A Jamaican doctor who died Tuesday from injuries she suffered after being struck by a taxi van at Grand Cayman’s Owen Roberts International Airport was remembered by her colleagues as a pioneer in the field of women’s health.
Dr. Vary Jones-Leslie, 62, died at the Cayman Islands Hospital less than 24 hours after she was struck on Owen Roberts Drive.
Dr. Jones-Leslie, an obstetrician-gynecologist, had arrived Monday morning for a temporary shift at the hospital, where she was a substitute to assist local physicians, hospital Chief Executive Officer Lizzette Yearwood said. It was an arrangement Dr. Jones-Leslie had participated in a number of times for the Health Services Authority, Ms. Yearwood said.
Royal Cayman Islands Police, who were still investigating the fatal crash at press time Tuesday, said the taxi van driver, a 69-year-old man from Bodden Town, was treated at hospital and released.
It appeared that Dr. Jones-Leslie was attempting to walk across the three-lane Owen Roberts Drive just north of the airport terminal around 10:45 a.m. Monday when she was struck, police said. The taxi van that hit her showed significant damage on the right side of its hood. Some bags she had apparently been carrying on a trolley were strewn across the road, and first responders found her lying in the middle of the street.
No arrests were reported as of press time Tuesday in connection with the crash.
Dr. Jones-Leslie’s family members flew to Cayman Monday afternoon to be with her, medical personnel confirmed.
News of the veteran physician’s death spread quickly throughout the medical communities in Cayman and Jamaica.
“I know we are all just so saddened,” said Dr. Rhonda Reeves, a fellow doctor and former trainee of Dr. Jones-Leslie told the Cayman Compass on Tuesday. “Her work touched all over Jamaica and overseas.
“She was my consultant [physician] when I was first starting out. She gave you the confidence to go out there early on, that you can do it.”
Dr. Reeves said historically the ob-gyn medical field in Jamaica was a male-dominated profession, but she said that has changed in recent years with many of female doctors trained by Dr. Jones-Leslie working in government facilities and private practice.

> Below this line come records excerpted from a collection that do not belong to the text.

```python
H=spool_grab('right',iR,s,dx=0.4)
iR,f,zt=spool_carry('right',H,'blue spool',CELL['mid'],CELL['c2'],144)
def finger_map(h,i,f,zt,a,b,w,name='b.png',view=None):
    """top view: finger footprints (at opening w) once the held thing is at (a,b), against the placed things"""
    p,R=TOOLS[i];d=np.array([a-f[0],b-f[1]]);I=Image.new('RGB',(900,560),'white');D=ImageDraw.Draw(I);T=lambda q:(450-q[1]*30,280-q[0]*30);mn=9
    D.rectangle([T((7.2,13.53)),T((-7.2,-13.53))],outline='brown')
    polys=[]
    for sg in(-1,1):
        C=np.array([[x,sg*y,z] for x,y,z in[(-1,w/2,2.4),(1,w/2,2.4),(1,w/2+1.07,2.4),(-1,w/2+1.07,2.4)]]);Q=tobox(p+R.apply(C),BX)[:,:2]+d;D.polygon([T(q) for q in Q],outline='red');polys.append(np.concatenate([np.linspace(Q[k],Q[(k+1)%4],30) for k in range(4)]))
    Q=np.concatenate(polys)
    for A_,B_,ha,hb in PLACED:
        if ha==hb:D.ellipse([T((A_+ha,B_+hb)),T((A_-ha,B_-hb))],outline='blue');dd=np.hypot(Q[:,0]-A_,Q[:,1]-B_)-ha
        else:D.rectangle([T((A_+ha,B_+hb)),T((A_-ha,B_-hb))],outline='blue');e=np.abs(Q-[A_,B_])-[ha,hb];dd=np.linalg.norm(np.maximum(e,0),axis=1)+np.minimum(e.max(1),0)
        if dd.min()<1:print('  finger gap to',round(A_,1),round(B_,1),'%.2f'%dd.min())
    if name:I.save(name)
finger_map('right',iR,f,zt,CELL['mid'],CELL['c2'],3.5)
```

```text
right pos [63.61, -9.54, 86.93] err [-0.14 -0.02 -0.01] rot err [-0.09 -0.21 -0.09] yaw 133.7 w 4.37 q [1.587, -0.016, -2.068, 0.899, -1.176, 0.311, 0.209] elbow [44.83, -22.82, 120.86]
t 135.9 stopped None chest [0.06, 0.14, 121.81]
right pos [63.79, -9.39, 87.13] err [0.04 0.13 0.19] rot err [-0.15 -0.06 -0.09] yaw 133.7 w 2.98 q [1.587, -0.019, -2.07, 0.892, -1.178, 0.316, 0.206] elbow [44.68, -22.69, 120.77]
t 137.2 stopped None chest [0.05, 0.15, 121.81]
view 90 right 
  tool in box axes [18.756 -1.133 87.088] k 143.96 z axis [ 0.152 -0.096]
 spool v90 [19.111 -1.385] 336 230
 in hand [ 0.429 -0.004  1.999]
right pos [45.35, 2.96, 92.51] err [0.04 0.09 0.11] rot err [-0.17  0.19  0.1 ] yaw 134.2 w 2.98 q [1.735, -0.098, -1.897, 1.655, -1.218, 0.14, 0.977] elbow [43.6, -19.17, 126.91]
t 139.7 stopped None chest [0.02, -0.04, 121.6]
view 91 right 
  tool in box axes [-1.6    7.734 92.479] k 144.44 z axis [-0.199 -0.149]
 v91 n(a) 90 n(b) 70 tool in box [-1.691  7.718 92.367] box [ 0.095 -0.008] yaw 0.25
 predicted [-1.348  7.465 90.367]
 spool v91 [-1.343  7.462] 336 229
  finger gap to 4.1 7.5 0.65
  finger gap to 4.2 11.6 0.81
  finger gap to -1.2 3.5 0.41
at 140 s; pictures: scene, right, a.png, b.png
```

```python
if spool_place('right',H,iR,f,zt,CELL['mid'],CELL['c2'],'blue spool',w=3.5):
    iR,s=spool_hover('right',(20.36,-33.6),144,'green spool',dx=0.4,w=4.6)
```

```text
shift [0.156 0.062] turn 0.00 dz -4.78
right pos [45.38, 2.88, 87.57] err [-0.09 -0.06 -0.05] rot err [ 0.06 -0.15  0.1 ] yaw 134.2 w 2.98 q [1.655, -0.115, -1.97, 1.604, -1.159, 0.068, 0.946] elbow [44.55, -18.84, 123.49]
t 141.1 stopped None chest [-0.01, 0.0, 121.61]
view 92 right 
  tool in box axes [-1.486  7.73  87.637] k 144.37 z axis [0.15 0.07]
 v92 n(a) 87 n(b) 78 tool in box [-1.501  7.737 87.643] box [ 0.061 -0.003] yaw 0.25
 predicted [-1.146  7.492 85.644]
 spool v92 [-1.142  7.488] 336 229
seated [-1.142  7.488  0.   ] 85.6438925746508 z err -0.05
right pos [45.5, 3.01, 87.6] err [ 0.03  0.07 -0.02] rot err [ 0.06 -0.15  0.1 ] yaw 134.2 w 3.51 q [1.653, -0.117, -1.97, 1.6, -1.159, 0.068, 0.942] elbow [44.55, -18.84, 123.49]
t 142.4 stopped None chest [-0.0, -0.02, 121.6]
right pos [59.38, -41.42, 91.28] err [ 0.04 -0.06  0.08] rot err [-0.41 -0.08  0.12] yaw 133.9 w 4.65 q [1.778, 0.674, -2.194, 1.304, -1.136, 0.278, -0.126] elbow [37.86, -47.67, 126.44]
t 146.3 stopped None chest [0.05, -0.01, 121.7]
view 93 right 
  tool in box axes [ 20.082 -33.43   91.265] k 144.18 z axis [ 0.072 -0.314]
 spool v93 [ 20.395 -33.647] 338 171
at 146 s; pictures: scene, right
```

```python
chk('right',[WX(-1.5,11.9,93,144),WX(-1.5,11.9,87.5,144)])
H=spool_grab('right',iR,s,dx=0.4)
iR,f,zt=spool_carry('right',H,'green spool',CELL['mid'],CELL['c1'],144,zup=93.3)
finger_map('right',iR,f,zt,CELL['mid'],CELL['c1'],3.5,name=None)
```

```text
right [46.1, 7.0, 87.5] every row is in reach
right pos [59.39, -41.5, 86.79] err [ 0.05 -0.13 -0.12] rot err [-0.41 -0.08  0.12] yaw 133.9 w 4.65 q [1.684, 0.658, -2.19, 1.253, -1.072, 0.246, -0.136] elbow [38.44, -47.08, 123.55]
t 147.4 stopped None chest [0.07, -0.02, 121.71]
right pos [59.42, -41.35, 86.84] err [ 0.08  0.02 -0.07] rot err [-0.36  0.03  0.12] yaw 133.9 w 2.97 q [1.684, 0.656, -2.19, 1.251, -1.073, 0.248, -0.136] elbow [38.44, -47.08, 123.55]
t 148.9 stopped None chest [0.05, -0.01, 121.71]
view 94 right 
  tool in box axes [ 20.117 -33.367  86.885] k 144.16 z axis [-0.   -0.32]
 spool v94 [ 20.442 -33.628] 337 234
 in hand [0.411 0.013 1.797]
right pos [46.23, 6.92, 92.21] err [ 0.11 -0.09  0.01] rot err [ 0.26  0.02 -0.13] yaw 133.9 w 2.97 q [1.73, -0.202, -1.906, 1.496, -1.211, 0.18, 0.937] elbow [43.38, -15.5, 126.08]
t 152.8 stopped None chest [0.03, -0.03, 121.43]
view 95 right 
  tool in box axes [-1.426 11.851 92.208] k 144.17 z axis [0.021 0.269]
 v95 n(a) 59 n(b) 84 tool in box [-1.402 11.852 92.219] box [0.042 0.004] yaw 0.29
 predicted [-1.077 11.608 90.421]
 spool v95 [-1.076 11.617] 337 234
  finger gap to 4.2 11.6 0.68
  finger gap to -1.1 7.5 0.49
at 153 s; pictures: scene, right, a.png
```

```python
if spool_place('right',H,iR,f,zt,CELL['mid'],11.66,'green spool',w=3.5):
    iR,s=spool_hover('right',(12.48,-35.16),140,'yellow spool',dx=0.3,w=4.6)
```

“She pretty much took the female [doctors] under her wing,” Dr. Reeves said, adding that her mentor always seemed to connect well with the younger generation. “Everybody always thought that she was really young, 10 years younger than she actually was,” she said.
Ms. Yearwood said the impact of Dr. Jones-Leslie’s sudden death was “immeasurable.”
“Her life and work as a clinician will be remembered by all of us,” Acting Chief Medical Officer Dr. Elizabeth McLaughlin said Tuesday. “Her warm spirit, caring attitude and commitment to making a difference in the lives of others was exemplary.”
The HSA also noted that medical staff, including surgeon Dr. James Akinwunmi, had to work “under very difficult and emotional circumstances” in attempts to save their colleague’s life Monday and early Tuesday.
Dr. Jones-Leslie had worked up until last year at the government-run Spanish Town Hospital in Jamaica, but she retired in 2016 from public service, according to hospital Chief Executive Officer Gregory Thomas. She was still active in private practice, according to colleagues in Jamaica.
Monday morning’s accident raised some safety concerns among officials about the entrance road into the airport terminal.
There are three crosswalks along Owen Roberts Drive which, is bookended to the north and south by airport parking lots and by Andy’s Rent-A-Car property. However, there are no crossing lights at those intersections, and the road heading into the airport terminal does not have any speed bumps, although the road adjacent to the terminal does.
“[The ministry] will … be looking at strengthening existing safety protocols at the airport and its environs in an effort to prevent such incidents happening in the future,” Transport Minister Moses Kirkconnell said.
Chris Hadome, the head of the Cayman Islands Taxi Association, said Tuesday that the crash was unfortunate, but that he believed the government had done what it could to ensure the area around the airport was safe.
He suggested that crossing lights could be installed at the pedestrian intersections to further warn drivers to slow down while on approach to the terminal.